I do not exaggerate one bit when I say that this aging brother is always spreading the Gospel at every opportunity, and he frequently tells me of professions which have been made by those to whom he has witnessed. No man or woman in this city, to my knowledge, spreads the Gospel more than this brother.

Yet, he does not hold to any "system" of theology as such, and he probably could not clearly explain to you the theological differences between "Calvinism" and "Arminianism" -- but I can tell you this: he can clearly present the Gospel in "no time flat" to a lost soul. And that is what matters most to him.

This brother would probably be astonished at the idea that the Gospel needs to be "recovered"! He might ask Tom Ascol and the Flounders "under what rock" they have been hiding their heads!

We provide a cap and a t-shirt which bears the symbol of Spurgeon's sermon set, "We preach Christ, and Him crucified," and when I have worn it, for instance at a restaurant, a curious waitress might look at it and ask, "What does it mean?"

That "invites" me to then proceed to tell how Jesus used the story of Moses and the Serpent in Numbers 21 to illustrate the simple Way of Salvation in John 3:14-18. Several of my bookstore customers also have done likewise. This story of Moses and the Serpent is the only Old Testament illustration Jesus ever used to present the Way of Salvation, or the New Birth. It is not a very "complicated" Gospel, but rather simple.

If Ascol and the Flounders want to "recover" the Gospel, I suggest they try John 3:14-18. It will serve them very well. They might even like to wear some of our t-shirts!

3 Comments:

At Sunday, April 27, 2008 8:41:00 AM, Blogger Rick said...
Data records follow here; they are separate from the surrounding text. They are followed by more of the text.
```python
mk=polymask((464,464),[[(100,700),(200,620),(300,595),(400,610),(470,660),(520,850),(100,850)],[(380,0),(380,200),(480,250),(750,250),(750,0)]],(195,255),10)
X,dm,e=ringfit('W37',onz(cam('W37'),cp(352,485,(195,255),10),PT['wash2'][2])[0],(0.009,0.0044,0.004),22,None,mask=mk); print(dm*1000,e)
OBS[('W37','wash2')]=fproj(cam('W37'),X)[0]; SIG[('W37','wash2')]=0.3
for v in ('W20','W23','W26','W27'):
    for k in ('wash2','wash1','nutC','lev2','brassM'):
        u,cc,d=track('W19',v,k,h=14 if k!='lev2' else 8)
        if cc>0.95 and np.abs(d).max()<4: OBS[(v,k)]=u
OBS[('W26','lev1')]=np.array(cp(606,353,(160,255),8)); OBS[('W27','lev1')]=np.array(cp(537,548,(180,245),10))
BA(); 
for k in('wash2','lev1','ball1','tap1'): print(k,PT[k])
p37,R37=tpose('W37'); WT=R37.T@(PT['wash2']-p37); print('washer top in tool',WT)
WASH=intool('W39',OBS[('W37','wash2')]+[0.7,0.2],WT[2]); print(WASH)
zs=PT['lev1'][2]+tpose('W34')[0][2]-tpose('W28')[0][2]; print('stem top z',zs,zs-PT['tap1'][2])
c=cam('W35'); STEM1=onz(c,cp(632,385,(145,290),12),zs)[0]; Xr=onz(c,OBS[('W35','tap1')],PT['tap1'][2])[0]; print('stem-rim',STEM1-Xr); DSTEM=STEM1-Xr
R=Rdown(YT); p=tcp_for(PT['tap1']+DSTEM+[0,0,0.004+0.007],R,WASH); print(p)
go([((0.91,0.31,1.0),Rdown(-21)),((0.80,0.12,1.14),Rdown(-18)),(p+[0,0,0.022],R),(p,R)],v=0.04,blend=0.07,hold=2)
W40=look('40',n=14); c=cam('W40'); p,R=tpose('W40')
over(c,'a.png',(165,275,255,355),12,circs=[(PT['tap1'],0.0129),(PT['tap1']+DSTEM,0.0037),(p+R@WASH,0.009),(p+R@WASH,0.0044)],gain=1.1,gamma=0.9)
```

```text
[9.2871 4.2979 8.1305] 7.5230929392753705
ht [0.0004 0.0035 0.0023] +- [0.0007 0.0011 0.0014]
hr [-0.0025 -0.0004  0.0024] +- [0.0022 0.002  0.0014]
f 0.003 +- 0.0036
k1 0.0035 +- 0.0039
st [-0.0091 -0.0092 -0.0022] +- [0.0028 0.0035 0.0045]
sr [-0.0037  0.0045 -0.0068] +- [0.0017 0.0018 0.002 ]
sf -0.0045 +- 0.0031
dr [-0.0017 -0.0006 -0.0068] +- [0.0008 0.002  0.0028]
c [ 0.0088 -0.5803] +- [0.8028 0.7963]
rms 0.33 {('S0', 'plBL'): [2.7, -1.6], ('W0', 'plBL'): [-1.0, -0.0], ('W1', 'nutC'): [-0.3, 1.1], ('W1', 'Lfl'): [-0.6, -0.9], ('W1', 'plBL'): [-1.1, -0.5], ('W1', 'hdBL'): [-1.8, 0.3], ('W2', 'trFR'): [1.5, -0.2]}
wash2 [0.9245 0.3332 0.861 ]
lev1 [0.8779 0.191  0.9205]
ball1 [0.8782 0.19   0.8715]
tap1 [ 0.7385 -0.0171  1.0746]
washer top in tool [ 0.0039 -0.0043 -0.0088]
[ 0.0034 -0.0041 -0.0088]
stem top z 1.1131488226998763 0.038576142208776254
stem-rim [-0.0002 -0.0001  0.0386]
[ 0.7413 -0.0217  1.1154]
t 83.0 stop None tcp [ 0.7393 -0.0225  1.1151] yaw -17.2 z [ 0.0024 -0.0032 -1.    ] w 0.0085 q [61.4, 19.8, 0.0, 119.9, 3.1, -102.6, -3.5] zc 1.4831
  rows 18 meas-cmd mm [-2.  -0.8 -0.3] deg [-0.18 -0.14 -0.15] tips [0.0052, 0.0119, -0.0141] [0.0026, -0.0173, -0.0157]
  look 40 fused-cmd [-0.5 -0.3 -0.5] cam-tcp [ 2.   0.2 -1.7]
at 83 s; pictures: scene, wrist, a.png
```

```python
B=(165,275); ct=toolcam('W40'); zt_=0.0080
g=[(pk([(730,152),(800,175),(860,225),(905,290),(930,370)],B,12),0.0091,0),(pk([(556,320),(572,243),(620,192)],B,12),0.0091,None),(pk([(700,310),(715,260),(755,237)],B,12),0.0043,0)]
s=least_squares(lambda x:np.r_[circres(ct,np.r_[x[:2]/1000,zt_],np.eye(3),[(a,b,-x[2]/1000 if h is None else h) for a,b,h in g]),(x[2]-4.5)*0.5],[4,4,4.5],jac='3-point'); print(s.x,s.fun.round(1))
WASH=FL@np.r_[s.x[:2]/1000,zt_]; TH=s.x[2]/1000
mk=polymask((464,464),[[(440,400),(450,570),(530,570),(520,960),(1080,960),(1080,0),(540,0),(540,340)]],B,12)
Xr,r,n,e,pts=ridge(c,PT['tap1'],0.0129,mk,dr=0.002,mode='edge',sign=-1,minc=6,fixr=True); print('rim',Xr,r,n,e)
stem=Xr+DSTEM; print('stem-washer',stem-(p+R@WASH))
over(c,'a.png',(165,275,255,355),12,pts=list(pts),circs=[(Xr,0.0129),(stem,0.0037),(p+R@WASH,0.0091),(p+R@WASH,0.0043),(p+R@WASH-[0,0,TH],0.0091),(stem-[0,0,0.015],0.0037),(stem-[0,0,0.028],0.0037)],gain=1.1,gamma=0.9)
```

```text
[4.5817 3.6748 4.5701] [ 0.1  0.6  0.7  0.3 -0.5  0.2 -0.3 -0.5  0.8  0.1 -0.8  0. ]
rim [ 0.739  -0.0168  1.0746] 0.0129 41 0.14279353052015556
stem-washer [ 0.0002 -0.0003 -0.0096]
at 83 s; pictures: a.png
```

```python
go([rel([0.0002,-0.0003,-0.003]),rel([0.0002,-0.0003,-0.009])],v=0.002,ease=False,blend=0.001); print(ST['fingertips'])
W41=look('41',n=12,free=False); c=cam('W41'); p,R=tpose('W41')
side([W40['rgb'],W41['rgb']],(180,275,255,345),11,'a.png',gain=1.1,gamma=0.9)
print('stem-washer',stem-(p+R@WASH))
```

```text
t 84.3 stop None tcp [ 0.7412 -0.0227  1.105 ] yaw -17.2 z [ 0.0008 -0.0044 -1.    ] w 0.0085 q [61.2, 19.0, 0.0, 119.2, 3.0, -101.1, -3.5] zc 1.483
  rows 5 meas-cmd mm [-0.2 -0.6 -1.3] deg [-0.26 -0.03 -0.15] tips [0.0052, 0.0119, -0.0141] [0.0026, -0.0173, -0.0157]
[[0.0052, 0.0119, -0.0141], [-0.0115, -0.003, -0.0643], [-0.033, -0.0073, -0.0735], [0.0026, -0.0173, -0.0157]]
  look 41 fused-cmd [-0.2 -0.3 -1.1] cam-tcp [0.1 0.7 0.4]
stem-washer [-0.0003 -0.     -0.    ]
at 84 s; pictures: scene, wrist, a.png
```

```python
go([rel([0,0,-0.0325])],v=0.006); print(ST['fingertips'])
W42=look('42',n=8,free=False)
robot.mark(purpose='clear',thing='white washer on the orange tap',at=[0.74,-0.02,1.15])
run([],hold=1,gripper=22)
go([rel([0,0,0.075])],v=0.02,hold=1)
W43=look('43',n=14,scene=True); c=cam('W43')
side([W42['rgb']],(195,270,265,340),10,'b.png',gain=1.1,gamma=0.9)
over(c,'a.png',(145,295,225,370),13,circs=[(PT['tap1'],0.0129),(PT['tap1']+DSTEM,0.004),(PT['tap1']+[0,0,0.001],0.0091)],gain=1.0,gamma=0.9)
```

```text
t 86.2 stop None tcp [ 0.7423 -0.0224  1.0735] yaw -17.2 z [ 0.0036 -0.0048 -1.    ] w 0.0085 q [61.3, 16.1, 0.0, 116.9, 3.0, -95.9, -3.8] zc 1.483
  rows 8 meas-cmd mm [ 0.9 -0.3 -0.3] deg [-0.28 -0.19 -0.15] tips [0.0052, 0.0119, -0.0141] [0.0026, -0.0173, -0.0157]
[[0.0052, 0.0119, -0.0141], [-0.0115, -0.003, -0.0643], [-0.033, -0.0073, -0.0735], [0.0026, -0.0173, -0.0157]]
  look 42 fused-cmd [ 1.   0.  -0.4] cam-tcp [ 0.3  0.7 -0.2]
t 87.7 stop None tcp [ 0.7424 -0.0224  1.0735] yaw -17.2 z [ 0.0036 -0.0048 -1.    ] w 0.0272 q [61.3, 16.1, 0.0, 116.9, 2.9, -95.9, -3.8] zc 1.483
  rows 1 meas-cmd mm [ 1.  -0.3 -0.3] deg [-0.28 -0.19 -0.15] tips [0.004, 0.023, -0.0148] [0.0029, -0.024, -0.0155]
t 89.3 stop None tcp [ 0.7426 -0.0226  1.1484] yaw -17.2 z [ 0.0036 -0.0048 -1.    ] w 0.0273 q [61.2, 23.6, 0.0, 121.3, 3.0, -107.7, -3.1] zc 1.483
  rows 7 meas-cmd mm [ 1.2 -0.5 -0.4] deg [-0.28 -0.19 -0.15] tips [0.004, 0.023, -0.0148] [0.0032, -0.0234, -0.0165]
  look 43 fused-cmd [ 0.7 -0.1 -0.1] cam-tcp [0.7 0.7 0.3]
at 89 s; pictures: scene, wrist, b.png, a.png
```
That is one of the hallmarks of Cals. They try to overwhelm you with their dynamic thought.

But, it doesn't work.

You can't hurl non-sense at someone no matter how forcefully it's done and expect the thinking person to buy it. That's where they fall down badly.

They use non-Scriptural authors as their core "base" and by some magical razzle-dazzle we're supposed to think some picked through verse which corresponds to "elect" and "depravity" bolsters their precepts and all the while they are completely disinterested in recognizing that the verse they quote is not put into proper context but is, instead, distilled to mean only what they want.

If one bothers to read the OT and NT carefully you can then recognize that absolutely none of the TULIP precepts have real validity. And, the most ridiculous precept of all is that man has no "free-will" or can't "choose".

These guys are the easiest group of, so-called, Christians to debunk.

 
At Monday, April 28, 2008 10:34:00 AM, Anonymous Anonymous said...

Rick,

So why did Jesus die?

Was his death necessary?

Did the cross finish the act of salvation for those lost?

Why are the lost called lost if they can find their own way home?

Do you find it sad that if all are to be saved that the cross just couldn't do that?

You must be a dispensationalist the rest will get in after the rapture?

From one whose God is BIGGER THAN MAN and owes no man even salvation!

 
At Tuesday, April 29, 2008 1:44:00 PM, Blogger Bob L. Ross said...

OVERWHELMED?

Rick said...


That is one of the hallmarks of Cals. They try to overwhelm you with their dynamic thought.

That may be the case with some of the "Cals," Rick, but those are generally the "novices" and "dogmatists" among them. It seems the Internet has been "blessed" with quite a number of this variety.

Calvinists, like other Christians, have as a part of their profession that the Holy Spirit reveals or enlightens, that spiritual things are spiritually discerned (1 Cor. 2:14).

So the person who is a relatively mature Christian recognizes that he cannot "cram" things into others. He has learned that he must be patient and longsuffering (Col. 1:11), even as the Lord is longsuffering (2 Peter 3:9).